Accueil > Actualité ciné > Critique > Mon bel oranger mardi 20 août 2013

Critique Mon bel oranger

Le garçon qui avait le mauvais œil, par Benoît Smith

Mon bel oranger

Meu Pé de Laranja Lima

réalisé par Marcos Bernstein

C’est un poids lourd parmi les best-sellers de la littérature à enseigner aux enfants (nos écoles primaires s’en chargent) qui subit ici les affres de l’adaptation au cinéma, par le scénariste Marcos Bernstein (à qui on doit, en tant que réalisateur, l’habile L’Autre Côté de la rue).
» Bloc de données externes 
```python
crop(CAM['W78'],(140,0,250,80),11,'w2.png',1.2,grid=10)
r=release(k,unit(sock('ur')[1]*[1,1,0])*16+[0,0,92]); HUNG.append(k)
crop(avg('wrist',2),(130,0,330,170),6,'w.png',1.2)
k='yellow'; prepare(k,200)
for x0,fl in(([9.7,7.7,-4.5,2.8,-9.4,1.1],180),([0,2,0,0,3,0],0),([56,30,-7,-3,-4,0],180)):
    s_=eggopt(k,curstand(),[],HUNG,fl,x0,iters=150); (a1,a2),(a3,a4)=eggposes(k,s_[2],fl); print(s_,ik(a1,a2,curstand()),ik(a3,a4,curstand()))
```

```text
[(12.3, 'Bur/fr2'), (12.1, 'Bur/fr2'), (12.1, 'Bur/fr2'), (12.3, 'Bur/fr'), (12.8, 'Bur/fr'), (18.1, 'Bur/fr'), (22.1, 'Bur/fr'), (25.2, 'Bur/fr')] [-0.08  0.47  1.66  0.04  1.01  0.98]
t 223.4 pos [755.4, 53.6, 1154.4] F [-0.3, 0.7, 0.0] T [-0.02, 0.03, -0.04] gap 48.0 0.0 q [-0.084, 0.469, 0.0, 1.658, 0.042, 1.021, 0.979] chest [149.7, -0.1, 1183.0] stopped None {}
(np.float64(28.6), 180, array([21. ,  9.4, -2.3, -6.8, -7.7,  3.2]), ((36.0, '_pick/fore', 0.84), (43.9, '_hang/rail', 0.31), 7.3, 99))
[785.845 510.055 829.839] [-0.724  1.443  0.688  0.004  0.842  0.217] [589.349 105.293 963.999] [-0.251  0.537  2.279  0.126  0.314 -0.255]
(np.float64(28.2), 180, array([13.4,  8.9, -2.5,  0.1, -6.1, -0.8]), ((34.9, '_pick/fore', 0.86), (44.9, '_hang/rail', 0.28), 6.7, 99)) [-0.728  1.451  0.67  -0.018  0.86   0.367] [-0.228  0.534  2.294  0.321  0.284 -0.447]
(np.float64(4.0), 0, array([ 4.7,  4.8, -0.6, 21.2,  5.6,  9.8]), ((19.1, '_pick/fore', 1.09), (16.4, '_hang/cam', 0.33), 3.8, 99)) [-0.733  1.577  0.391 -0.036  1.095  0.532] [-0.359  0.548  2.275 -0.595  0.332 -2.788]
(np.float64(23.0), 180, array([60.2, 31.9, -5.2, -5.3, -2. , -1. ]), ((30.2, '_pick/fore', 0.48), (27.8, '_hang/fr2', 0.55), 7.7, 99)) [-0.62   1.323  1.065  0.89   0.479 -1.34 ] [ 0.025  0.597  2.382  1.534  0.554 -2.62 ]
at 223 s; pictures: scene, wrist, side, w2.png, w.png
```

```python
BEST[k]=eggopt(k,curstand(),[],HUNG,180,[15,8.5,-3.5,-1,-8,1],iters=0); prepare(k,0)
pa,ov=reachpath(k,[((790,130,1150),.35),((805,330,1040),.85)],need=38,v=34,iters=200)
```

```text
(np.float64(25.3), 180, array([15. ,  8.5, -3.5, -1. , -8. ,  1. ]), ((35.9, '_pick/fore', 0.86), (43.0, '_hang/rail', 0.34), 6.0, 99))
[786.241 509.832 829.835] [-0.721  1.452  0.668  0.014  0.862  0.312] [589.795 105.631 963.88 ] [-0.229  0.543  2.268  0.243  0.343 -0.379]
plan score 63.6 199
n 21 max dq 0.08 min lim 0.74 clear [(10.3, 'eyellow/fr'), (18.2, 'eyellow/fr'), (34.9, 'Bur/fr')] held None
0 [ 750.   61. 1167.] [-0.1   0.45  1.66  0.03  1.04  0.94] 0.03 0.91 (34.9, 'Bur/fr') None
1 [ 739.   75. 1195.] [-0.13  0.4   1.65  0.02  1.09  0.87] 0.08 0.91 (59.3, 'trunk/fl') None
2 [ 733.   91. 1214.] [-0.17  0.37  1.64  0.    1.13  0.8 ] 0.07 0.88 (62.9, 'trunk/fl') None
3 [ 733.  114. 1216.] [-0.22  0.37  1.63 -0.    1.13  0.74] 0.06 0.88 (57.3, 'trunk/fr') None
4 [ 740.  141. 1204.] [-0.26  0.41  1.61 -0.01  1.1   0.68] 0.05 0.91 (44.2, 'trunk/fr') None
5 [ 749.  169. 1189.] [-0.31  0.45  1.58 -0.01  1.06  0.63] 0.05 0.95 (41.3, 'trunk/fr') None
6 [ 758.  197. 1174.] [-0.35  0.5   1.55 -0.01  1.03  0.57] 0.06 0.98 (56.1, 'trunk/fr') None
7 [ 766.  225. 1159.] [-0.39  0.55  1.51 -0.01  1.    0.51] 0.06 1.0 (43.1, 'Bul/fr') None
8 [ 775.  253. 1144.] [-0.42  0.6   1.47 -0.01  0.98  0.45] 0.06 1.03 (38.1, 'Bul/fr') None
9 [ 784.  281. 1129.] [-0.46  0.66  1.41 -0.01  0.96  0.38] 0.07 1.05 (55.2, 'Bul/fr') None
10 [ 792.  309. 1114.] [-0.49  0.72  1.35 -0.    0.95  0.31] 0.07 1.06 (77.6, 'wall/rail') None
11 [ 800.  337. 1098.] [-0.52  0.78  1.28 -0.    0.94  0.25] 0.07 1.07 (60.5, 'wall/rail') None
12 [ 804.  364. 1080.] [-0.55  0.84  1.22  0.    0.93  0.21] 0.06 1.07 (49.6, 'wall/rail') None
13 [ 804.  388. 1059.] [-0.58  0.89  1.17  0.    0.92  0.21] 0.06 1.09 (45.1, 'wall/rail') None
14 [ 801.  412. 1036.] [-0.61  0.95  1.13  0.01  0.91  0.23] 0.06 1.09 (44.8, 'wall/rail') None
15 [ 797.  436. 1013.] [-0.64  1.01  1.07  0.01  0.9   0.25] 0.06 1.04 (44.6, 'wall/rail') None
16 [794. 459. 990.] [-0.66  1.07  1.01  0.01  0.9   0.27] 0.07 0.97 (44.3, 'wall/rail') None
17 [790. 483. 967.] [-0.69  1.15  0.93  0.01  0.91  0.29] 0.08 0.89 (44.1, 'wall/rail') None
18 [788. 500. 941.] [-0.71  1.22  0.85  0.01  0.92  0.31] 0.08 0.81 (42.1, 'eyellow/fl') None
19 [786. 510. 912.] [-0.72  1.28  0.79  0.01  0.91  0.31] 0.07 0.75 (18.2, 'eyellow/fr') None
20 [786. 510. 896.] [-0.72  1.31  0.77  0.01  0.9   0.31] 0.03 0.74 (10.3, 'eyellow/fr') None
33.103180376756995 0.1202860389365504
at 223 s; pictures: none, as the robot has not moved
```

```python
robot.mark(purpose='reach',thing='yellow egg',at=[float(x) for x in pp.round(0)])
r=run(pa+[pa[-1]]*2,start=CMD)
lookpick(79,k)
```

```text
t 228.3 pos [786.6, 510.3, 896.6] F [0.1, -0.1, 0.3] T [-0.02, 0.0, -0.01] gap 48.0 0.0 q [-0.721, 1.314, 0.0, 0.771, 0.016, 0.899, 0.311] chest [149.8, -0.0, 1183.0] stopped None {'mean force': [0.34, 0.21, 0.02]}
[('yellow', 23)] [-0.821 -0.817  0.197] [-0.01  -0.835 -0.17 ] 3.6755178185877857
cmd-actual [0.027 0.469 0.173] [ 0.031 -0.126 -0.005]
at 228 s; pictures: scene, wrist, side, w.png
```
Ce roman, on aurait préféré ne devoir que le lire.

Au moins Bernstein est-il un bon lecteur, au point de déceler dans l’apparente limpidité de la chronique enfantine quelques aspérités, quelque sous-texte où rapport familial et rapport social se confondent sournoisement. Son héros Zézé a sept ans et, dit-on, « le diable en lui ». Enchaîné à la pauvreté de sa famille, il passe sa frustration dans des tours pendables et des initiatives pour s’envoler de ses propres ailes. De sa propre famille, et notamment de son père qui ne comprend que trop bien la déception qu’il inspire à son fils, le garçon récolte en retour défiance voire violente hostilité. De ce quotidien pas très rose, il ne trouve de réel réconfort que dans deux relations privilégiées : l’une avec son petit oranger au fond du jardin, à qui il raconte sa vie et ses histoires à voix haute ; et l’autre avec Portuga, ce vieux monsieur qui a une voiture et qui intrigue tout le monde au village. Si la lecture du livre par les scénaristes n’est pas idiote ni dénuée d’intérêt, il est dommage que le regard de l’enfant, et la promesse d’un refuge pour lui face à la dureté du monde, servent aussi au réalisateur d’échappatoire pour laisser s’exprimer une certaine complaisance propre à soulager de la dureté de ses constats.

Le regard pollué

Car le film adopte le point de vue du garçon, affecte d’épouser ses émotions et son imagination, et cela revient pour lui à se livrer à une distribution forcenée d’effets visuels dont il se passe très bien, par ailleurs, pour filmer le monde des adultes sous un angle plus neutre. Zézé joue-t-il au dada sur une branche de son oranger ? Aussitôt un cheval blanc apparaît, sur lequel il peut galoper au ralenti, et la monture de disparaître dès que son cavalier descend de la branche. Un adulte s’approche-t-il de manière menaçante ? Il se voit filmé en contre-plongée et de travers, ou le visage outré en courte focale. Une scène de violence paternelle donne le prétexte à un montage haché et un cadrage tremblotant. Etc.

Bernstein a de toute évidence bien défini la charte graphique de son film pour que la caméra soit le vecteur de ce qui agite Zézé. Mais à force de s’y tenir avec un formalisme aussi machinal, il fait du regard même de l’enfant une sorte de foire visuelle morbide et pénible (car percluse de ces symptômes que sont ces effets), où celui qui est censé regarder s’apparente moins à un enfant – ou à un observateur humain – qu’à une créature jouet de la compétence technique de ceux qui filment. La mise en scène de Bernstein, au bout du compte, évoque dans ses pires moments un parent pauvre des tours de forain de Terry Gilliam (le malaise n’est pas loin de celui laissé par Tideland, dont le héros était une fillette), moins assumé que son modèle car toujours sagement arrimé aux devoirs qu’il s’est donnés : celui d’adapter un best-seller, celui de dépeindre la misère d’un village brésilien, et celui de laisser un espoir au bout du tunnel avec le personnage de Portuga. Oscillant entre académisme peu offensif et choix esthétiques atterrants, hésitant entre fidélité au réalisme et complaisance dans le fantasme, le mélodrame tiré ici de Mon bel oranger dessèche l’humanité dont il prétend offrir le portrait.